A standard element of our legal system is that the same events often give rise to both civil and criminal liability. For example, a person who commits rape, murder, or assault is subject to criminal penalties, and also to civil suits by his or her victims. In such cases, a criminal conviction is not a prerequisite to civil liability. Indeed, even an actual acquittal on criminal charges doesn’t necessarily preclude civil lawsuits against the perpetrator. Just ask O.J. Simpson, who was famously acquitted of criminal charges in the murder of his ex-wife Nicole Brown Simpson, and Ron Goldman, but later lost a civil case filed by the victims’ families. The criminal acquittal didn’t stop Simpson from incurring $33.5 million in civil liability. The criminal and civil cases were distinct, and the result of one did not determine that of the other.

The same reasoning applies to Trump. The absence of a criminal conviction for insurrection doesn’t immunize him from civil proceedings arising from his role in the January 6 attack on the Capitol. Disqualification under Section 3 is a civil issue, not a criminal one. It cannot result in a prison sentence or other criminal sanctions.

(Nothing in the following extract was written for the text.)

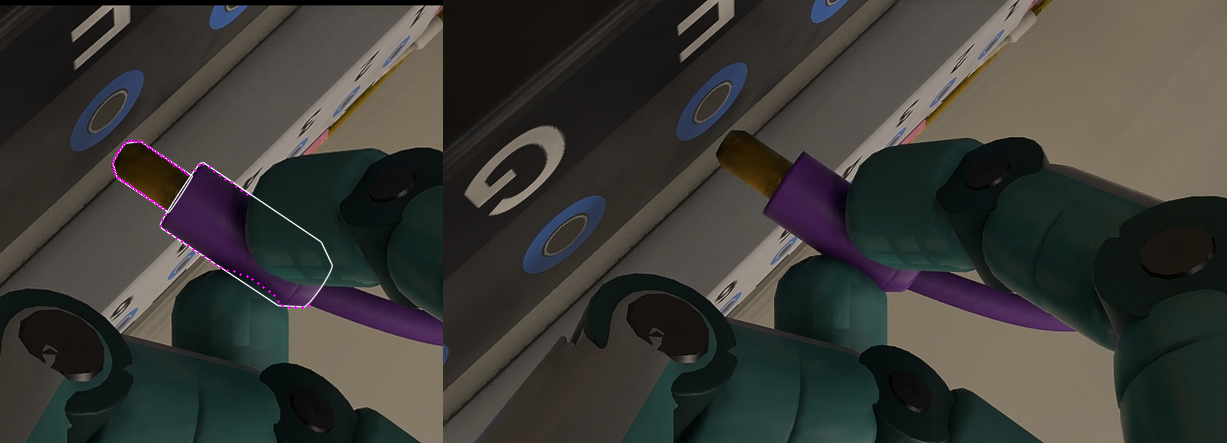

This analogy fails for a few reasons. First off, families of victims have natural standing to seek damages in wrongful-death lawsuits — and monetary damages are the only penalty that courts can impose. A court cannot impose a sanction that curtails constitutional rights on the basis of such a lawsuit; the court could not, for instance, rule Simpson ineligible for public office. That requires a finding of criminal guilt, and the Constitution requires a jury trial conducted in the proper jurisdiction for that purpose.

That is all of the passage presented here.